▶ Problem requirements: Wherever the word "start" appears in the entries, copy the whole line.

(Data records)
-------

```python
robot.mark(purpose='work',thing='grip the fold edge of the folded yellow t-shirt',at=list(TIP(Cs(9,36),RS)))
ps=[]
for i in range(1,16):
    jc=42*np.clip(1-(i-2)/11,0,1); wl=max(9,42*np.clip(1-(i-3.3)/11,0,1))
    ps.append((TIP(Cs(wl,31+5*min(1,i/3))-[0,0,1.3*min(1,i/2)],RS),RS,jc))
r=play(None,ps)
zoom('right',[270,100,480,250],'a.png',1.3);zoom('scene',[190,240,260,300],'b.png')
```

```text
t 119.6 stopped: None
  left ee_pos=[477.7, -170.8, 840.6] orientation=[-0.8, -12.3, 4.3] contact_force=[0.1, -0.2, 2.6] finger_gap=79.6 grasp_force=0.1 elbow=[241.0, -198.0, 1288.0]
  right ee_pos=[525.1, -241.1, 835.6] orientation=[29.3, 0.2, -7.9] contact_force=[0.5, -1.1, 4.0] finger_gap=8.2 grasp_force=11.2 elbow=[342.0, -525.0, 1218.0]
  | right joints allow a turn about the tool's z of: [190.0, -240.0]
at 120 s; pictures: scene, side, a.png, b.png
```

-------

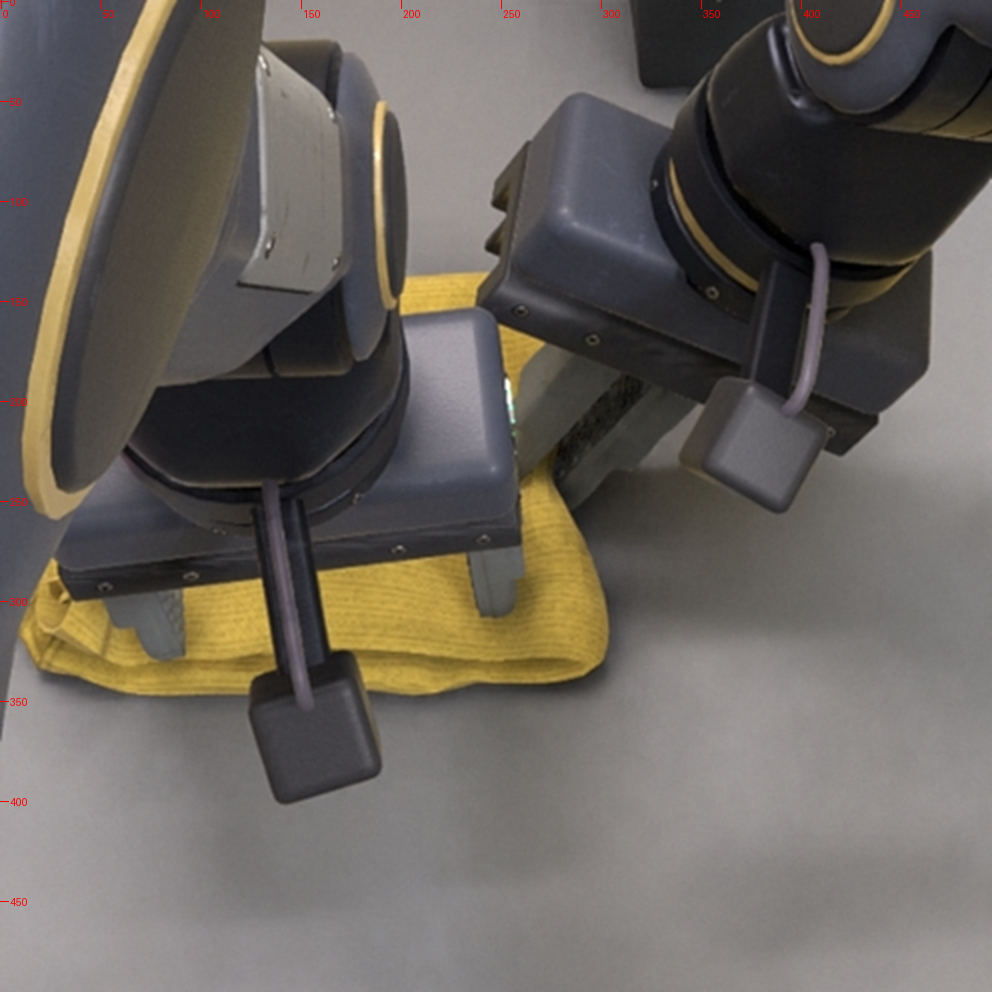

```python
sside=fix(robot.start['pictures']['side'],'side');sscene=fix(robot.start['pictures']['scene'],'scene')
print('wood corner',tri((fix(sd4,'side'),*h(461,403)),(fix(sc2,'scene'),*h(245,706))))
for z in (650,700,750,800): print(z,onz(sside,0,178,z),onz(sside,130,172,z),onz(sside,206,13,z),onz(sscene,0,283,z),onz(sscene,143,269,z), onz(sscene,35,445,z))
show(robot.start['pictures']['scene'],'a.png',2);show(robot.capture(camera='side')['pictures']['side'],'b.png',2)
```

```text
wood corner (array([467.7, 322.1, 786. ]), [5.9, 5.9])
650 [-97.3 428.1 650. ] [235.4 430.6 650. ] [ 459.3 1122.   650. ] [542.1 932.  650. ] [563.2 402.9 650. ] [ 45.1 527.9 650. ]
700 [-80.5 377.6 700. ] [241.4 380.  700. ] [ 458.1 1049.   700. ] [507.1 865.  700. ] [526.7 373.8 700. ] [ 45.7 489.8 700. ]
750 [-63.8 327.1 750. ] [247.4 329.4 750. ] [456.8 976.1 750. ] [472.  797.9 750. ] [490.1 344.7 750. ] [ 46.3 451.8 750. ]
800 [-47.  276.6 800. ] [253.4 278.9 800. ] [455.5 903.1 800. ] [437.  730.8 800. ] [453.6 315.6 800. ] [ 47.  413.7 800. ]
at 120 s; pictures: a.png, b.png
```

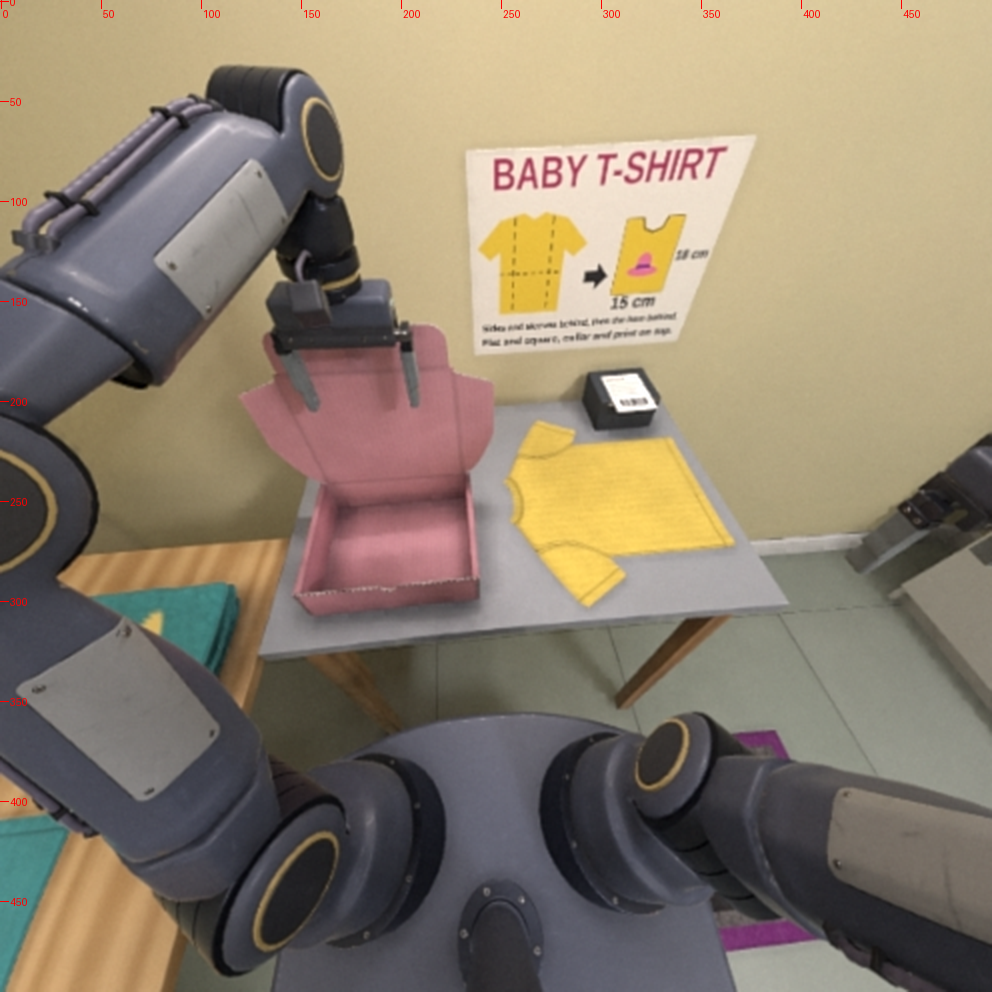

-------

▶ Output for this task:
sside=fix(robot.start['pictures']['side'],'side');sscene=fix(robot.start['pictures']['scene'],'scene')
show(robot.start['pictures']['scene'],'a.png',2);show(robot.capture(camera='side')['pictures']['side'],'b.png',2)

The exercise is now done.